Bazen yolda, sanki dünyadaki tek popo ondaymış gibi yürüyenlerinizi görüyorum.Anlıyorum o duruşu,hak da veriyorum bazen.Ama biraz daha açık olsanız da şu şikayet ettiğiniz Türk erkeği de ısınsa olaya!Türk erkeğinin cinsel açlığından bahsedip duruyorsunuz her fırsatta.Haklısınız o konuda.Ama bu erkekler yeterli cinsel temasta bulunamıyorlarsa suç biraz da sizde değil mi? Yani bu adamlar bu işi eşşekle yapmıyor ya!(Bazen onu da yapmak zorunda kalıyorlar.Ya Tao,nedir bu Türk erkeğinin çektiği) Yalnız daha da fenası, kadınlar duygusal olarak yeterli egzersiz yapamadıklarından,ileriki yaşlarda böyle sıkıcı ve tabir yerindeyse miskin ilişkilere sebep olmaları bence.Bir çoğu duygusal enkaz halinde ve bunu değiştirecek pek bir şey yaptıklarını sanmıyorum. Yani erkeklerini duygusal ve ruhsal olarak sınamadıkları için belki de erkekler gelişemiyor.Evrime inanmayan var mı aramızda?
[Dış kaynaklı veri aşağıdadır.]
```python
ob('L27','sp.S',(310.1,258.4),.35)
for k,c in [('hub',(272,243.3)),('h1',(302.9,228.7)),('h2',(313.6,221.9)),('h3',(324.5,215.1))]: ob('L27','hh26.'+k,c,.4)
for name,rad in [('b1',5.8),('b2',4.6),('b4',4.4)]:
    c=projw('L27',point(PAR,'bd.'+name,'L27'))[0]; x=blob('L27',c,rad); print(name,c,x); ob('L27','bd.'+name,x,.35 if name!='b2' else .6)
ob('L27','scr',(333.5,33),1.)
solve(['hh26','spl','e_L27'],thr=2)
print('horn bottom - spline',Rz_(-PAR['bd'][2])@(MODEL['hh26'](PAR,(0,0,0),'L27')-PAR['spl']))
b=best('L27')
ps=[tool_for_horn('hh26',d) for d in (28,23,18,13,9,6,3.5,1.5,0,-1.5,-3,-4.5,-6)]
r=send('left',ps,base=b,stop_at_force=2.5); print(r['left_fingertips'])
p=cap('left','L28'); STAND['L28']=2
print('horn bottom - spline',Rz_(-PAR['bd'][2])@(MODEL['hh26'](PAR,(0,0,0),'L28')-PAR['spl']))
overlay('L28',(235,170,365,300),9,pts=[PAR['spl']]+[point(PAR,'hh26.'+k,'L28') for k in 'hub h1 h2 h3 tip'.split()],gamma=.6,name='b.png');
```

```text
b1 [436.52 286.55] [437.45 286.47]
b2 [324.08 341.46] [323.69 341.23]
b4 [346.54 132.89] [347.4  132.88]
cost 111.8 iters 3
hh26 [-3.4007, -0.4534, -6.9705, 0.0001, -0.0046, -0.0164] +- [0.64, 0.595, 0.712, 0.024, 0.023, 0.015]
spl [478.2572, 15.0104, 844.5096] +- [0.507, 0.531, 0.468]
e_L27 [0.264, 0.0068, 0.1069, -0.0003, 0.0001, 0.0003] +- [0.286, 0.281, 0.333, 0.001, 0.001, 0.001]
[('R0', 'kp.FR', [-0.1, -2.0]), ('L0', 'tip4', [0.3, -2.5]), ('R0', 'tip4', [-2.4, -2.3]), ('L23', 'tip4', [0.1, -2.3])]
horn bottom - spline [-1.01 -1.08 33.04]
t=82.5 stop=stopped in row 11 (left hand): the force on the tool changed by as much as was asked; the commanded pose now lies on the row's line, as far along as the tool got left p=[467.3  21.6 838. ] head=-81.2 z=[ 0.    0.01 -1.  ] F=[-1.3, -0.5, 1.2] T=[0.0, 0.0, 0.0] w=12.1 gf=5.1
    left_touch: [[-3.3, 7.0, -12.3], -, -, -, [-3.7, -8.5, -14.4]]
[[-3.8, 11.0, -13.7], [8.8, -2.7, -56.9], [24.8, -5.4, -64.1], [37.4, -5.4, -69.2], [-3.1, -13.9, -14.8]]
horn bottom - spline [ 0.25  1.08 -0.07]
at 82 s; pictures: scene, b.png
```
Geçenlerde ders çalışırken kahve almaya gittim.Masadaki herkese kahve aldım ama geldiğimde bazı arkadaşlar ayrılmıştı.Elimde 2 tane kahve kaldı. Aynı çalışma masasını paylaştığımız genç bayanlara "kahve içer misiniz?" diye sordum.Bir ahlak polisini aramadıkları kaldı.Bir bakış attılar,bir tribe girdiler ki...sonra da nikahımıza almak istemişiz de kabul etmiyorlarmış gibi "hayır" deyiverdiler. Yani diyeceğim,biz hala birbirimizle,rastgele biriyle,yolda tanışamıyorsak bu toplumdan ne bekliyoruz.Bırakın romantik ilişkileri(bu kategori anormal olan),normal ilişkileri nasıl yürüteceğiz.Birbirimizden korkarak,otobüste olabildiğinde uzak durarak,tanıştığımız yabancılara hep şüpheli yaklaşarak nereye kadar?!? Bazen otobüste mecburen(59R sabahları tıklım tıklım olduğundan) yakın temas seyahat etmek zorunda kalınca dikkat ediyorum,böyle güzeli çirkini,açığı kapalısı,genci yaşlısı gereksiz kapris yapıyor,uzağa uzağa kaçıyor.Yani ne yapayım,ben de sizin peçenizin altına girmeye çok meraklı değilim de tarihi Ikarus otobüsünün 260 kişilik "ayakta" kontenjanını ben doldurmuyorum herhalde.Ayrıca bazen "hanımefendi Buddha'dan korkun,bir aynaya bakın,sonra benden tiksinin" diyesim geliyor.Yani, paragrafa başladığım gibi,ne o çiftten bir tek sizde var,ne de onlar altından filan yani! Amerikalılar derler ya: Jesus f*** Christ!
Müthiş hasret içerisindeyim.Eski günlerimize dönsek,ya da geleceğe gitsek ne güzel olur.Lütfen ayağa kalkın,değişin,en azından dile getirin.Zira sükut ikrardandır.